Mercredi des idées en goguette: Et si, pour une fois, on essayait d’être réalistes ?

Ces derniers temps, la question des îles Eparses est revenue dans l’actualité nationale. Le sommet des Chefs d’État des pays membres de la Com­mission de l’océan Indien y a contribué, en ravivant ce dossier sensible. Comme souvent, la presse locale s’en est emparée, et certains responsables politiques y ont trouvé un nouveau prétexte à polémique.
Ce regain d’intérêt est notamment dû à une déclaration du président français évoquant, de manière à peine voilée, une possibilité de cogestion de ces îles. Ce mot, “cogestion”, reste ta­bou pour certains mais apparaît pourtant com­me une option réaliste pour d’autres. Et si on se posait franchement la question : avons-nous vraiment le choix aujourd’hui ?
Sur le plan juridique, les résolutions des Na­tions Unies en faveur de Madagascar sont claires. Elles affirment la souveraineté malgache sur ces îles. En théorie donc, le débat est clos. Mais dans la pratique, un autre problème persiste : celui des moyens. Car revendiquer une souveraineté est une chose, mais être en capacité de l’exercer concrètement en est une autre.
En 2019 déjà, un ministre des Affaires étrangères avait eu le courage de rappeler que Madagascar ne disposait pas des moyens nécessaires pour sécuriser ou exploiter ces îles. L’urgence nationale est ailleurs, notamment dans l’éducation, la san­té, les infrastructures de base. Ce constat reste tristement d’actualité. Est-ce que les habitants de Betroka, d’Andapa ou de tout autre coin reculé du pays se sentent con­cernés par les Iles éparses ? La réponse est simple : non, ou très peu. Pour la majorité des
M­­algaches, les préoccupations quotidiennes sont bien plus urgentes et concrètes.

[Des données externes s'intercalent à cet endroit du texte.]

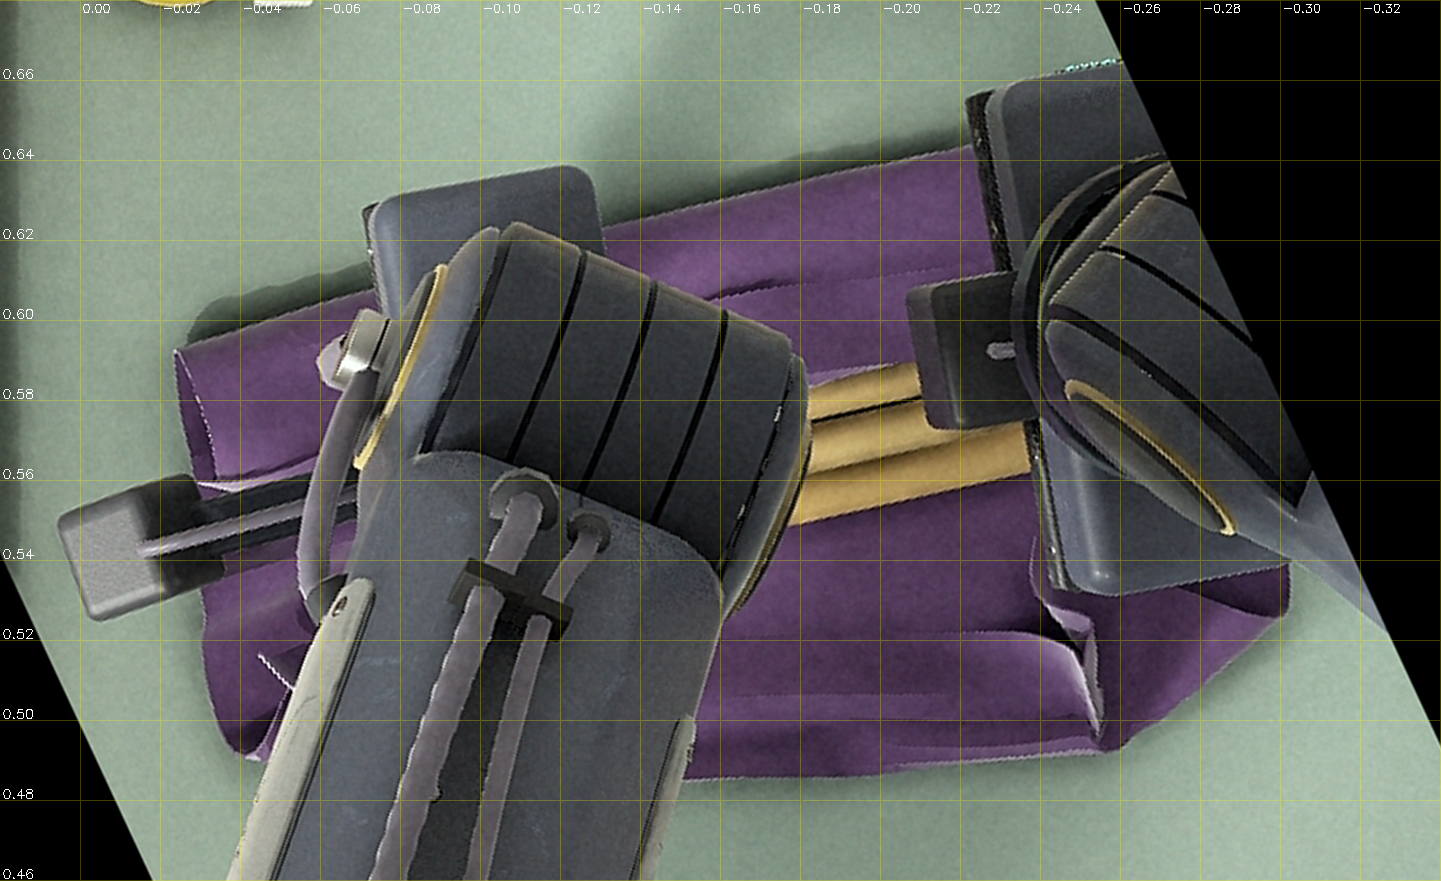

Cela ne signifie pas qu’il faut abandonner la cause ou baisser les bras. Mais il faut aussi savoir hiérarchiser les priorités. La souveraineté s’exerce d’abord par la capacité à répondre aux besoins fondamentaux de sa population. Il ne sert à rien de brandir des revendications si l’on n’a pas les moyens de les assumer. Le ris­que est même de détourner l’attention de l’essentiel.
Comme l’avait dit un président français à propos du climat : Notre maison brûle et nous regardons ailleurs. Eh bien, nous aussi, notre maison brûle. Les défis sont immenses : pauvreté, insécurité, éducation, accès à l’eau potable, corruption, chômage… La liste est longue.
Être réaliste ne veut pas dire renoncer. Cela veut dire adapter notre stratégie, et penser à long terme tout en traitant les urgences du présent. La souveraineté ne se décrète pas : elle se construit, pas à pas.